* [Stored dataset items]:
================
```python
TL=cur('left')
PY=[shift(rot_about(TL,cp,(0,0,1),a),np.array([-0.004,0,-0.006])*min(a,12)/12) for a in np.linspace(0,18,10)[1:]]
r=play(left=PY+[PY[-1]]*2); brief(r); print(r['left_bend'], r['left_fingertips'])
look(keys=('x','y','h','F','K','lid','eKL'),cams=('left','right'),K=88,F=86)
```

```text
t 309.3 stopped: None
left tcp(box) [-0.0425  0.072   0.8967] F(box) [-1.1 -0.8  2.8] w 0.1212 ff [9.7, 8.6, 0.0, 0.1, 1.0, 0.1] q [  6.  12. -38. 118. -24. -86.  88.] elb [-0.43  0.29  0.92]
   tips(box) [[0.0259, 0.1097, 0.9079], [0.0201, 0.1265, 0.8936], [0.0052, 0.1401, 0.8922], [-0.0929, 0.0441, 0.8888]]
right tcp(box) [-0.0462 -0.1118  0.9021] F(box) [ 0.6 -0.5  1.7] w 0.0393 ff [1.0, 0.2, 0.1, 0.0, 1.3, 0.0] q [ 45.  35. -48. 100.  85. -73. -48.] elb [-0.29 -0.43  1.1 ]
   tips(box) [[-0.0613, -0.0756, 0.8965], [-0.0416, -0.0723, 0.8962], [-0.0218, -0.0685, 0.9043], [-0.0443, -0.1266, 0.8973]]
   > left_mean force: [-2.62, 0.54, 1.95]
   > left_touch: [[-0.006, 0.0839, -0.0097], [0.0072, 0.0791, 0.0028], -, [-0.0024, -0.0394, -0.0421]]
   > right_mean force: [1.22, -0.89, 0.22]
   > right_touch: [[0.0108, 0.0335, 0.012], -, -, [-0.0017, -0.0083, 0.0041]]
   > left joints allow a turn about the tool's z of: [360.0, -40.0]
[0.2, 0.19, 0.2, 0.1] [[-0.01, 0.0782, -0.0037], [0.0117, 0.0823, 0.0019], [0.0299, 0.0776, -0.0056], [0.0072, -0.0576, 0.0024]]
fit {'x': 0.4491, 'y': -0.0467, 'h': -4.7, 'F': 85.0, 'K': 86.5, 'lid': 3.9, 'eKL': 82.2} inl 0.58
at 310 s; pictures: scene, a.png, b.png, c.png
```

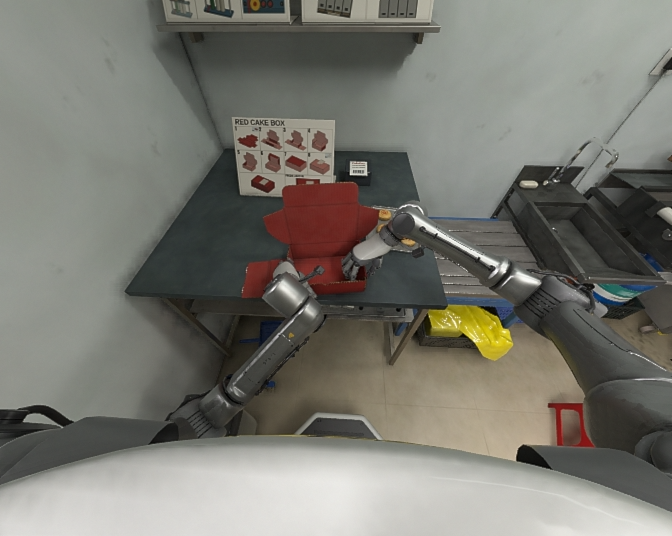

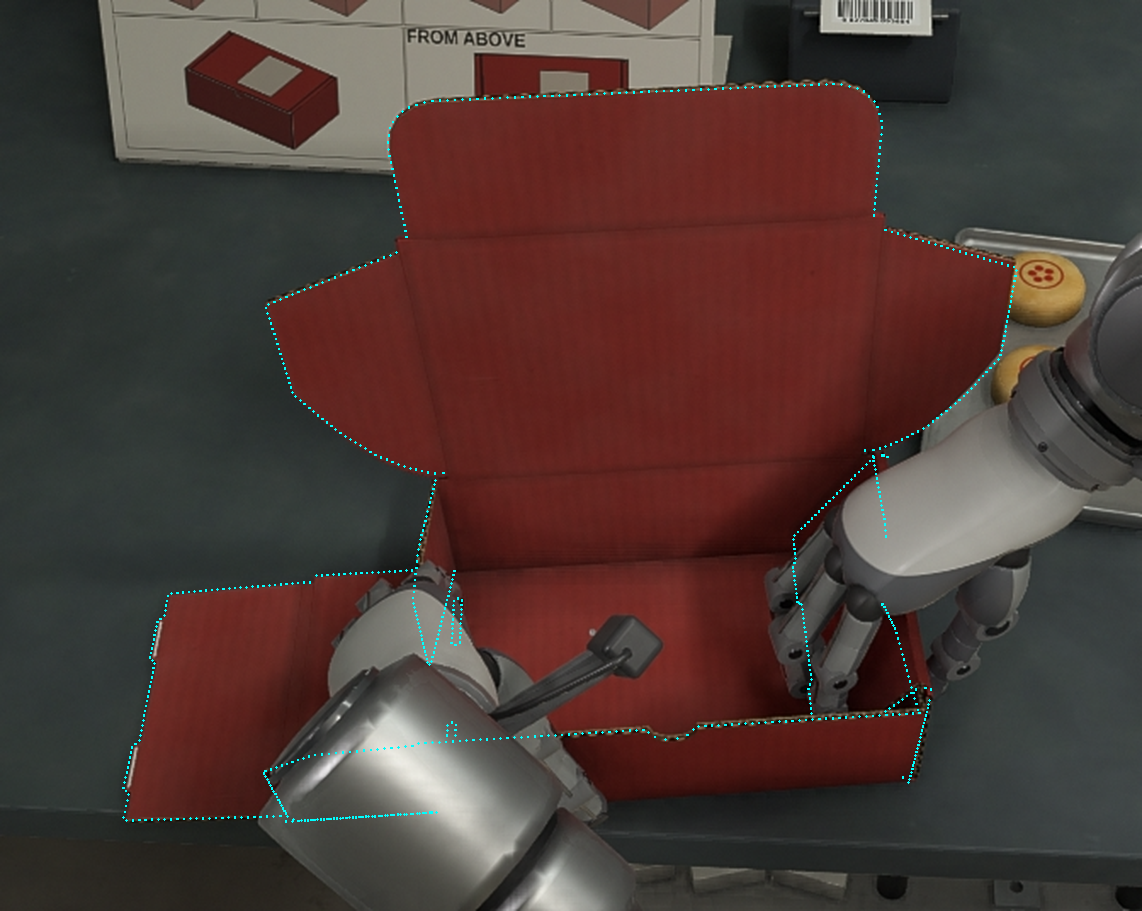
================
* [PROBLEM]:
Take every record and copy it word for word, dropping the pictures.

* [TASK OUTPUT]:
```python
TL=cur('left')
PY=[shift(rot_about(TL,cp,(0,0,1),a),np.array([-0.004,0,-0.006])*min(a,12)/12) for a in np.linspace(0,18,10)[1:]]
r=play(left=PY+[PY[-1]]*2); brief(r); print(r['left_bend'], r['left_fingertips'])
look(keys=('x','y','h','F','K','lid','eKL'),cams=('left','right'),K=88,F=86)
```

```text
t 309.3 stopped: None
left tcp(box) [-0.0425  0.072   0.8967] F(box) [-1.1 -0.8  2.8] w 0.1212 ff [9.7, 8.6, 0.0, 0.1, 1.0, 0.1] q [  6.  12. -38. 118. -24. -86.  88.] elb [-0.43  0.29  0.92]
   tips(box) [[0.0259, 0.1097, 0.9079], [0.0201, 0.1265, 0.8936], [0.0052, 0.1401, 0.8922], [-0.0929, 0.0441, 0.8888]]
right tcp(box) [-0.0462 -0.1118  0.9021] F(box) [ 0.6 -0.5  1.7] w 0.0393 ff [1.0, 0.2, 0.1, 0.0, 1.3, 0.0] q [ 45.  35. -48. 100.  85. -73. -48.] elb [-0.29 -0.43  1.1 ]
   tips(box) [[-0.0613, -0.0756, 0.8965], [-0.0416, -0.0723, 0.8962], [-0.0218, -0.0685, 0.9043], [-0.0443, -0.1266, 0.8973]]
   > left_mean force: [-2.62, 0.54, 1.95]
   > left_touch: [[-0.006, 0.0839, -0.0097], [0.0072, 0.0791, 0.0028], -, [-0.0024, -0.0394, -0.0421]]
   > right_mean force: [1.22, -0.89, 0.22]
   > right_touch: [[0.0108, 0.0335, 0.012], -, -, [-0.0017, -0.0083, 0.0041]]
   > left joints allow a turn about the tool's z of: [360.0, -40.0]
[0.2, 0.19, 0.2, 0.1] [[-0.01, 0.0782, -0.0037], [0.0117, 0.0823, 0.0019], [0.0299, 0.0776, -0.0056], [0.0072, -0.0576, 0.0024]]
fit {'x': 0.4491, 'y': -0.0467, 'h': -4.7, 'F': 85.0, 'K': 86.5, 'lid': 3.9, 'eKL': 82.2} inl 0.58
at 310 s; pictures: scene, a.png, b.png, c.png
```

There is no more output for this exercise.